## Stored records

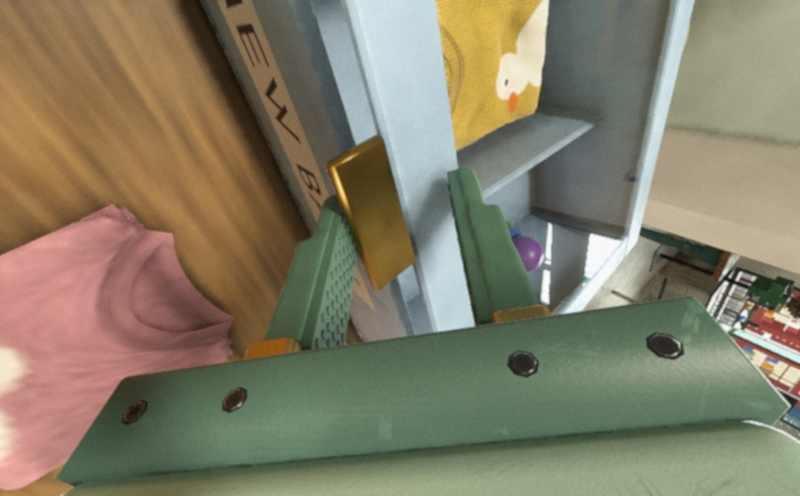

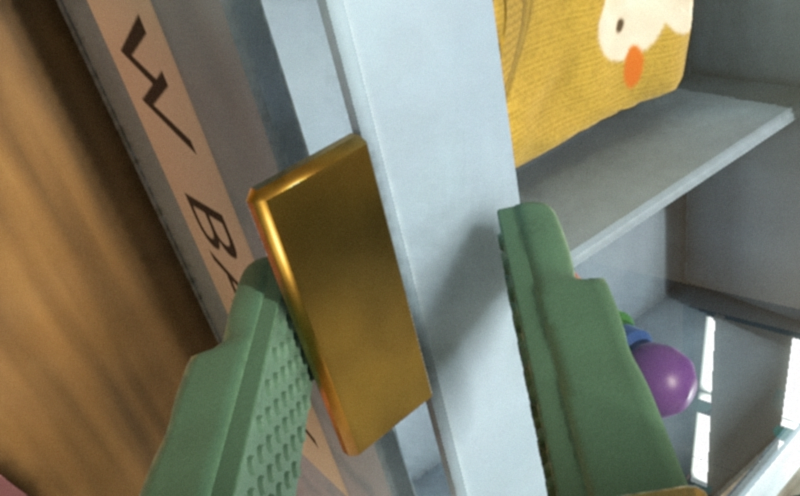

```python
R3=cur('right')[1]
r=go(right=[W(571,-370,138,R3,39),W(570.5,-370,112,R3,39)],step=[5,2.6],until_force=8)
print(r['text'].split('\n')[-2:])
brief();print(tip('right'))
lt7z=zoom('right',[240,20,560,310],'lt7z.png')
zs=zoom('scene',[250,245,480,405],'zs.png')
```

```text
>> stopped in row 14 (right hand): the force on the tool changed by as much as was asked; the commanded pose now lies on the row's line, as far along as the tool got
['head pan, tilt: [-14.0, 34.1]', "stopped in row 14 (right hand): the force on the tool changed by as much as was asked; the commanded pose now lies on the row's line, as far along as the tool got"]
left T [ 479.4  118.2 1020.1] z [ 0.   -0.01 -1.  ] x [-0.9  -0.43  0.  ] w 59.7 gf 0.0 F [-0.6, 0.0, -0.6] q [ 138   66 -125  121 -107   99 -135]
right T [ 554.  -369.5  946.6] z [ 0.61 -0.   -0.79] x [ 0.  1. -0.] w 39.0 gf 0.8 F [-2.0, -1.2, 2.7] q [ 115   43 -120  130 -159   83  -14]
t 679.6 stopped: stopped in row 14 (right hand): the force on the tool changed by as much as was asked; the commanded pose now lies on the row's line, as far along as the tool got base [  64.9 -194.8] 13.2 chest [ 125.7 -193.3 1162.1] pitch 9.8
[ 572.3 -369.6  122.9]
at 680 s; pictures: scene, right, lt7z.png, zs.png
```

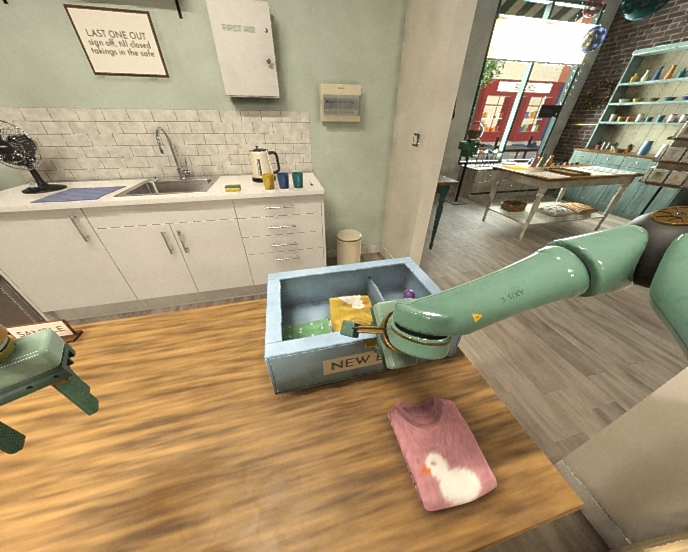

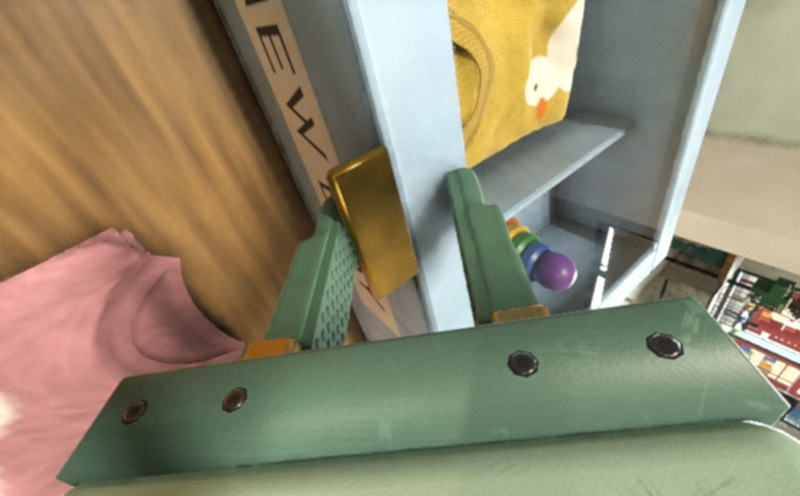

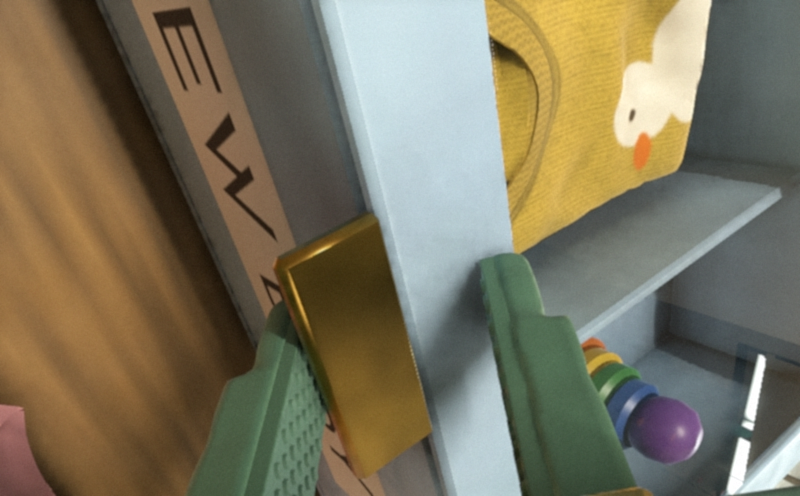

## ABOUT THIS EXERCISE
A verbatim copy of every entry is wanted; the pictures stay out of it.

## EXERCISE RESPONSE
```python
R3=cur('right')[1]
r=go(right=[W(571,-370,138,R3,39),W(570.5,-370,112,R3,39)],step=[5,2.6],until_force=8)
print(r['text'].split('\n')[-2:])
brief();print(tip('right'))
lt7z=zoom('right',[240,20,560,310],'lt7z.png')
zs=zoom('scene',[250,245,480,405],'zs.png')
```

```text
>> stopped in row 14 (right hand): the force on the tool changed by as much as was asked; the commanded pose now lies on the row's line, as far along as the tool got
['head pan, tilt: [-14.0, 34.1]', "stopped in row 14 (right hand): the force on the tool changed by as much as was asked; the commanded pose now lies on the row's line, as far along as the tool got"]
left T [ 479.4  118.2 1020.1] z [ 0.   -0.01 -1.  ] x [-0.9  -0.43  0.  ] w 59.7 gf 0.0 F [-0.6, 0.0, -0.6] q [ 138   66 -125  121 -107   99 -135]
right T [ 554.  -369.5  946.6] z [ 0.61 -0.   -0.79] x [ 0.  1. -0.] w 39.0 gf 0.8 F [-2.0, -1.2, 2.7] q [ 115   43 -120  130 -159   83  -14]
t 679.6 stopped: stopped in row 14 (right hand): the force on the tool changed by as much as was asked; the commanded pose now lies on the row's line, as far along as the tool got base [  64.9 -194.8] 13.2 chest [ 125.7 -193.3 1162.1] pitch 9.8
[ 572.3 -369.6  122.9]
at 680 s; pictures: scene, right, lt7z.png, zs.png
```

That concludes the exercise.